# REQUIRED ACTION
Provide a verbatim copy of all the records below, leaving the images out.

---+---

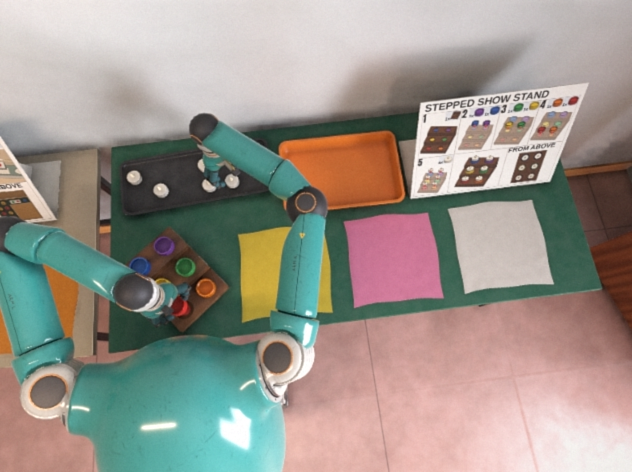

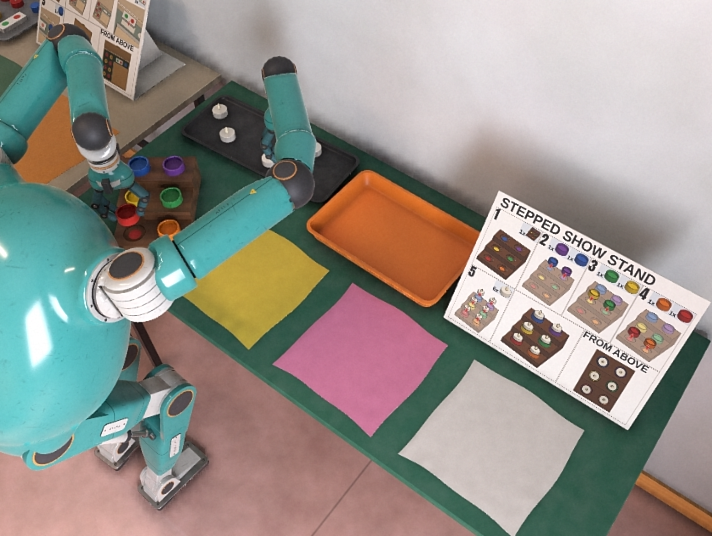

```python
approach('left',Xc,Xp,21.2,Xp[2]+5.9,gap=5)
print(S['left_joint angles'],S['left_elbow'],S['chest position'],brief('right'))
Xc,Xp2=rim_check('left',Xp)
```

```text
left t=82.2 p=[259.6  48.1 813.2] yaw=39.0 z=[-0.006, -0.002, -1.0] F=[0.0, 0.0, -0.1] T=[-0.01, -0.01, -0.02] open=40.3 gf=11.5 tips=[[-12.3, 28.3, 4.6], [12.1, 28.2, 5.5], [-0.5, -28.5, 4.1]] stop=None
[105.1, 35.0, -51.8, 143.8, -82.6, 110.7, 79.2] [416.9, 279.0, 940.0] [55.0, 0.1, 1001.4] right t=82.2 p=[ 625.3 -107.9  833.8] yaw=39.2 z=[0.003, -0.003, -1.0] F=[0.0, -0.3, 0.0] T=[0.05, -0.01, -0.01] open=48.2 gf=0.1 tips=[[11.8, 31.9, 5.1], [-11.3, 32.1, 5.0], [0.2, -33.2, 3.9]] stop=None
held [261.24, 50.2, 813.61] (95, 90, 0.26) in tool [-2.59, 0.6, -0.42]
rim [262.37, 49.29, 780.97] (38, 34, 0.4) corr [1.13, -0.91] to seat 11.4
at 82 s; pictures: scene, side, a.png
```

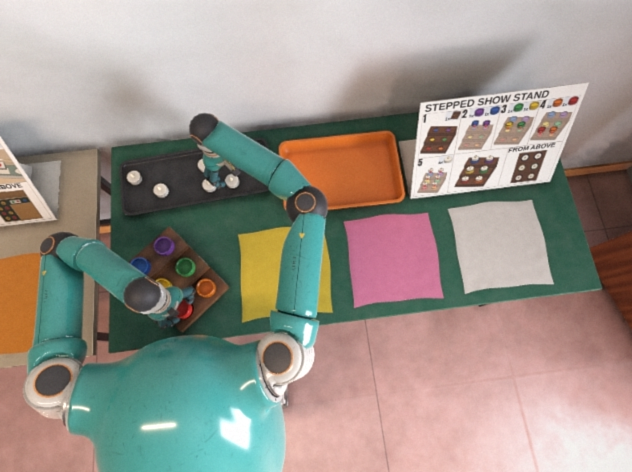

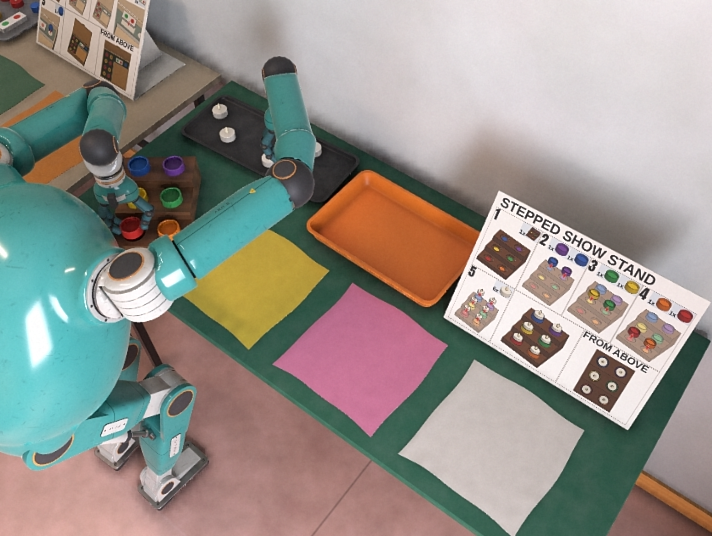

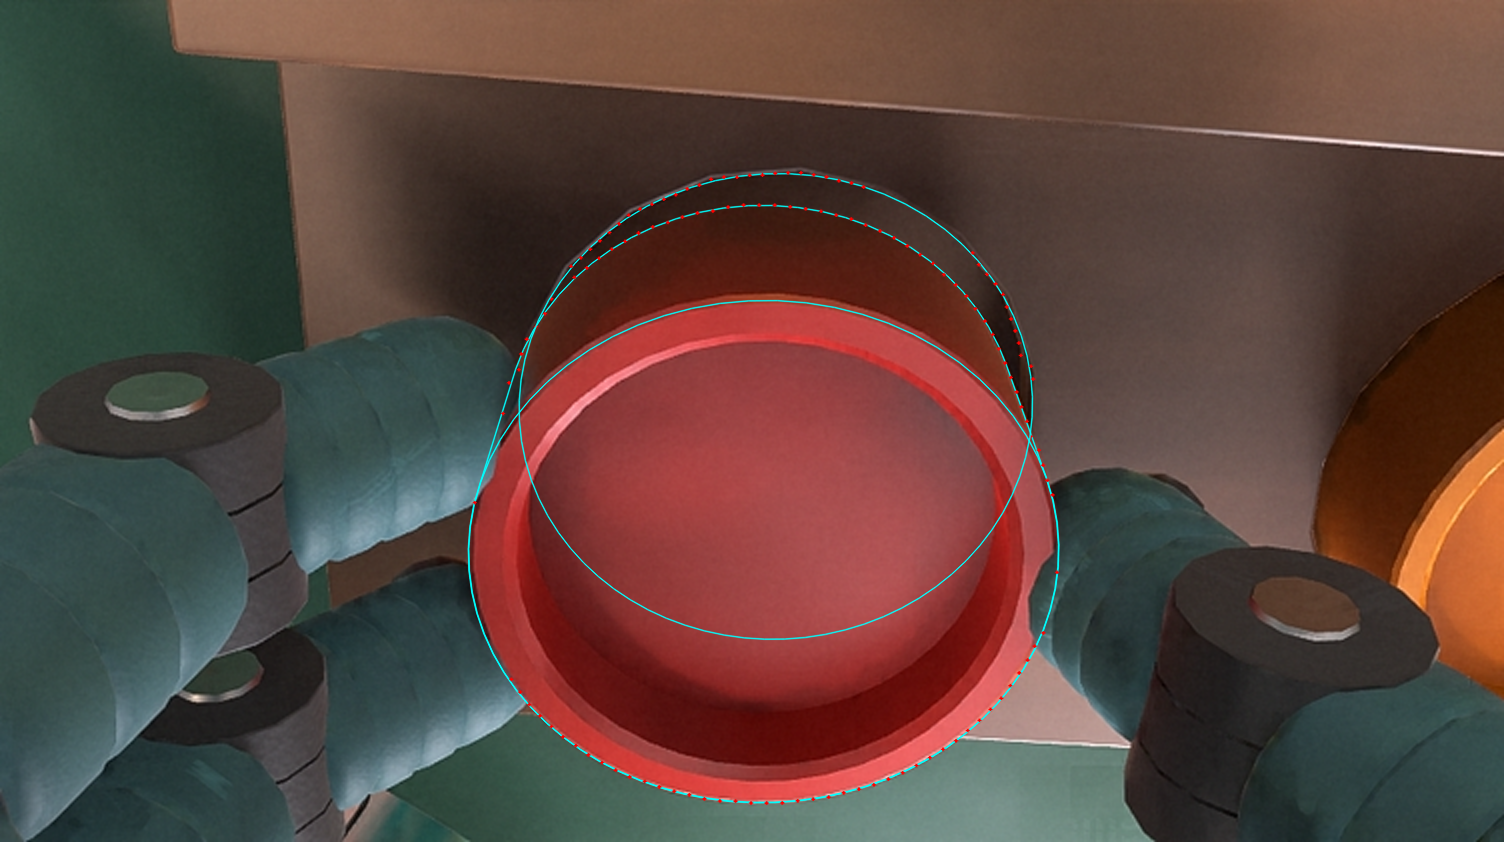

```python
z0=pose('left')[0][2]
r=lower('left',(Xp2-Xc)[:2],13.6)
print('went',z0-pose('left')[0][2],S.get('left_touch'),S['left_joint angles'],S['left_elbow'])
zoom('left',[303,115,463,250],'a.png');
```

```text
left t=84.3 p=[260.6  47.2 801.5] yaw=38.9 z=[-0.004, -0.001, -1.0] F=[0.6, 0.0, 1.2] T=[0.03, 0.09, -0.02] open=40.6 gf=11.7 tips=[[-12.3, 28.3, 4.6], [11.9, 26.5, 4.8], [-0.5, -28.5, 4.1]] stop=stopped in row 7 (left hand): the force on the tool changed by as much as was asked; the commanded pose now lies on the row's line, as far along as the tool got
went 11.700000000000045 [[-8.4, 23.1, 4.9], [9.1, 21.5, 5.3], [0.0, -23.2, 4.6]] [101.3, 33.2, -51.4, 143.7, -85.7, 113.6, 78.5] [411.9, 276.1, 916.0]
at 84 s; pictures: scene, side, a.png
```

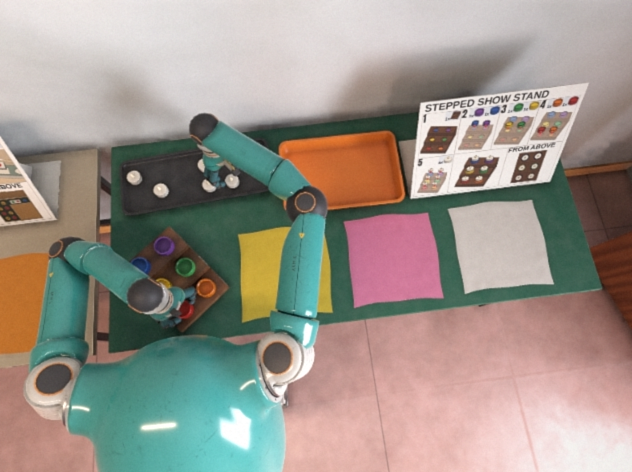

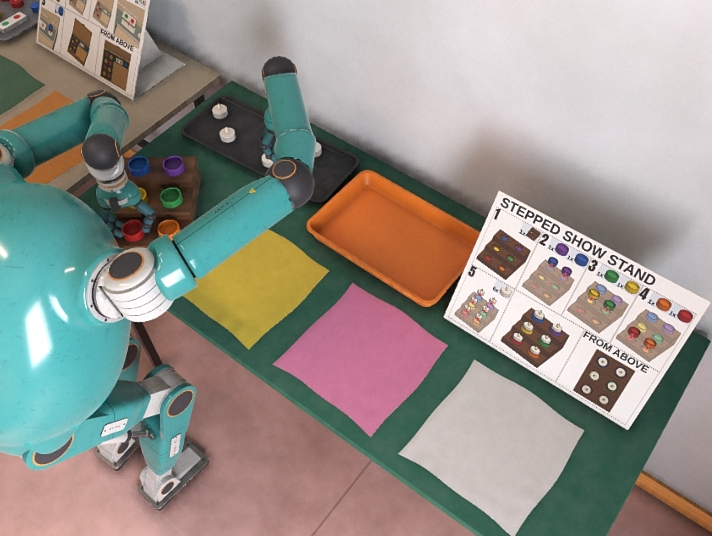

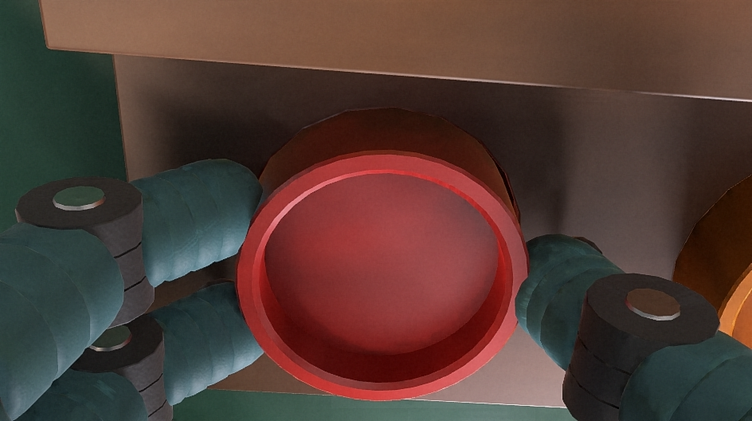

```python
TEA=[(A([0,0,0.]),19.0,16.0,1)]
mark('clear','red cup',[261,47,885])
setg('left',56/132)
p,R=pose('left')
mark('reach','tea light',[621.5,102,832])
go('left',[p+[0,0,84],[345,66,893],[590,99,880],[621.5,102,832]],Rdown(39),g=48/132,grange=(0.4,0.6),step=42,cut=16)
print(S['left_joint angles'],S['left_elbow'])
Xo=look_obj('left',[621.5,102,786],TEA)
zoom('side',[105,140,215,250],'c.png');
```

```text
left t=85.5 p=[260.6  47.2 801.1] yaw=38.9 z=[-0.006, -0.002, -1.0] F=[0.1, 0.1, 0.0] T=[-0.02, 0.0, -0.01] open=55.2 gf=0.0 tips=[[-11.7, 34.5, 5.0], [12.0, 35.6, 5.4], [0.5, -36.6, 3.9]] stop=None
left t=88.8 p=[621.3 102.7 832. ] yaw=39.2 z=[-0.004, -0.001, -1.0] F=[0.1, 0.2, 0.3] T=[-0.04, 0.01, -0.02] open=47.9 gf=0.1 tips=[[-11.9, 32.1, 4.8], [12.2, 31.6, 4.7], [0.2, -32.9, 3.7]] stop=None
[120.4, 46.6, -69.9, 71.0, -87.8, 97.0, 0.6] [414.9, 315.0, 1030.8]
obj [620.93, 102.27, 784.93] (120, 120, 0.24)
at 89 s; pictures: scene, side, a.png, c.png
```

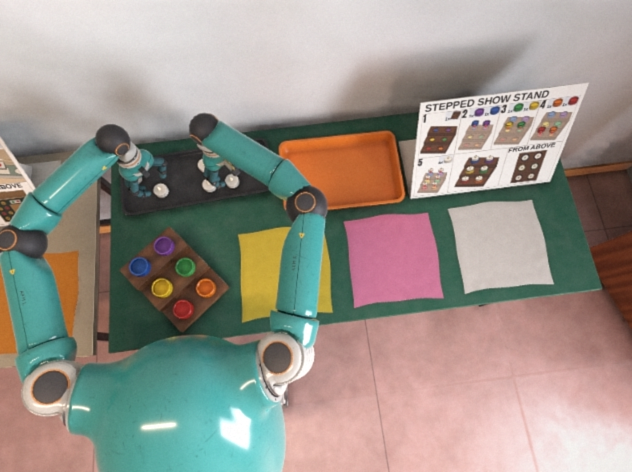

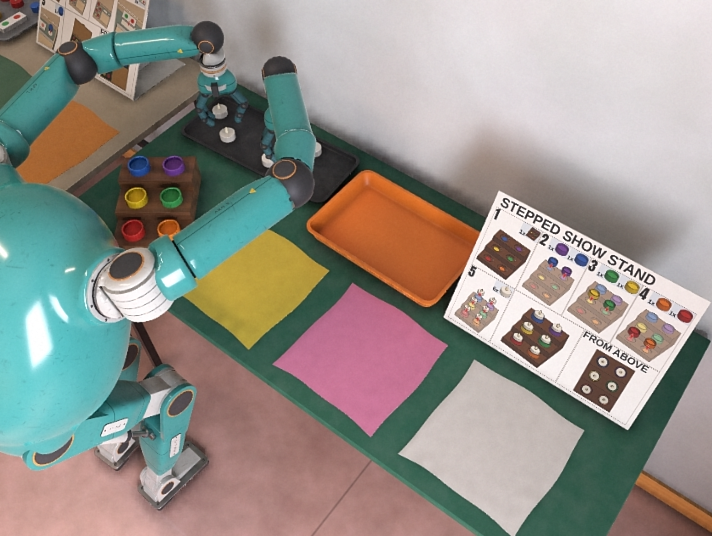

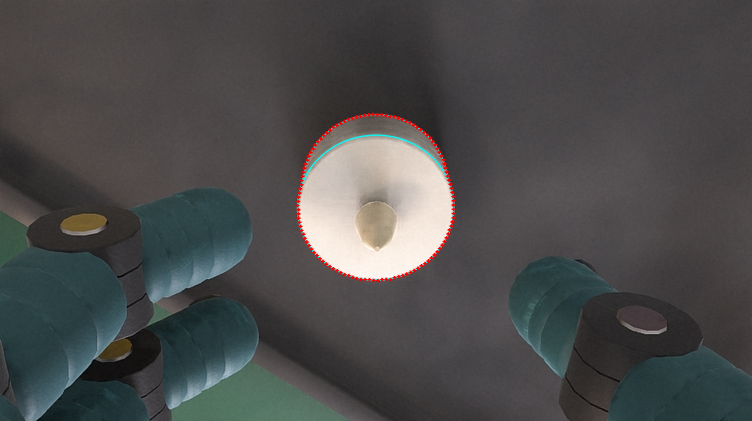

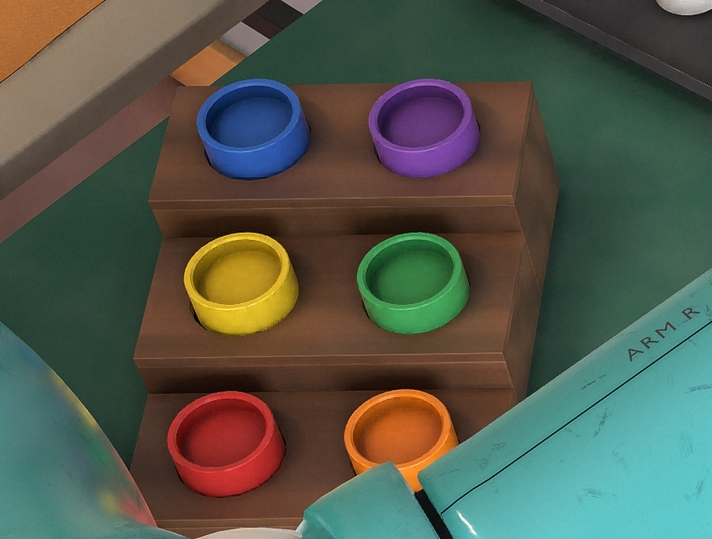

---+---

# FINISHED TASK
```python
approach('left',Xc,Xp,21.2,Xp[2]+5.9,gap=5)
print(S['left_joint angles'],S['left_elbow'],S['chest position'],brief('right'))
Xc,Xp2=rim_check('left',Xp)
```

```text
left t=82.2 p=[259.6  48.1 813.2] yaw=39.0 z=[-0.006, -0.002, -1.0] F=[0.0, 0.0, -0.1] T=[-0.01, -0.01, -0.02] open=40.3 gf=11.5 tips=[[-12.3, 28.3, 4.6], [12.1, 28.2, 5.5], [-0.5, -28.5, 4.1]] stop=None
[105.1, 35.0, -51.8, 143.8, -82.6, 110.7, 79.2] [416.9, 279.0, 940.0] [55.0, 0.1, 1001.4] right t=82.2 p=[ 625.3 -107.9  833.8] yaw=39.2 z=[0.003, -0.003, -1.0] F=[0.0, -0.3, 0.0] T=[0.05, -0.01, -0.01] open=48.2 gf=0.1 tips=[[11.8, 31.9, 5.1], [-11.3, 32.1, 5.0], [0.2, -33.2, 3.9]] stop=None
held [261.24, 50.2, 813.61] (95, 90, 0.26) in tool [-2.59, 0.6, -0.42]
rim [262.37, 49.29, 780.97] (38, 34, 0.4) corr [1.13, -0.91] to seat 11.4
at 82 s; pictures: scene, side, a.png
```




```python
z0=pose('left')[0][2]
r=lower('left',(Xp2-Xc)[:2],13.6)
print('went',z0-pose('left')[0][2],S.get('left_touch'),S['left_joint angles'],S['left_elbow'])
zoom('left',[303,115,463,250],'a.png');
```

```text
left t=84.3 p=[260.6  47.2 801.5] yaw=38.9 z=[-0.004, -0.001, -1.0] F=[0.6, 0.0, 1.2] T=[0.03, 0.09, -0.02] open=40.6 gf=11.7 tips=[[-12.3, 28.3, 4.6], [11.9, 26.5, 4.8], [-0.5, -28.5, 4.1]] stop=stopped in row 7 (left hand): the force on the tool changed by as much as was asked; the commanded pose now lies on the row's line, as far along as the tool got
went 11.700000000000045 [[-8.4, 23.1, 4.9], [9.1, 21.5, 5.3], [0.0, -23.2, 4.6]] [101.3, 33.2, -51.4, 143.7, -85.7, 113.6, 78.5] [411.9, 276.1, 916.0]
at 84 s; pictures: scene, side, a.png
```




```python
TEA=[(A([0,0,0.]),19.0,16.0,1)]
mark('clear','red cup',[261,47,885])
setg('left',56/132)
p,R=pose('left')
mark('reach','tea light',[621.5,102,832])
go('left',[p+[0,0,84],[345,66,893],[590,99,880],[621.5,102,832]],Rdown(39),g=48/132,grange=(0.4,0.6),step=42,cut=16)
print(S['left_joint angles'],S['left_elbow'])
Xo=look_obj('left',[621.5,102,786],TEA)
zoom('side',[105,140,215,250],'c.png');
```

```text
left t=85.5 p=[260.6  47.2 801.1] yaw=38.9 z=[-0.006, -0.002, -1.0] F=[0.1, 0.1, 0.0] T=[-0.02, 0.0, -0.01] open=55.2 gf=0.0 tips=[[-11.7, 34.5, 5.0], [12.0, 35.6, 5.4], [0.5, -36.6, 3.9]] stop=None
left t=88.8 p=[621.3 102.7 832. ] yaw=39.2 z=[-0.004, -0.001, -1.0] F=[0.1, 0.2, 0.3] T=[-0.04, 0.01, -0.02] open=47.9 gf=0.1 tips=[[-11.9, 32.1, 4.8], [12.2, 31.6, 4.7], [0.2, -32.9, 3.7]] stop=None
[120.4, 46.6, -69.9, 71.0, -87.8, 97.0, 0.6] [414.9, 315.0, 1030.8]
obj [620.93, 102.27, 784.93] (120, 120, 0.24)
at 89 s; pictures: scene, side, a.png, c.png
```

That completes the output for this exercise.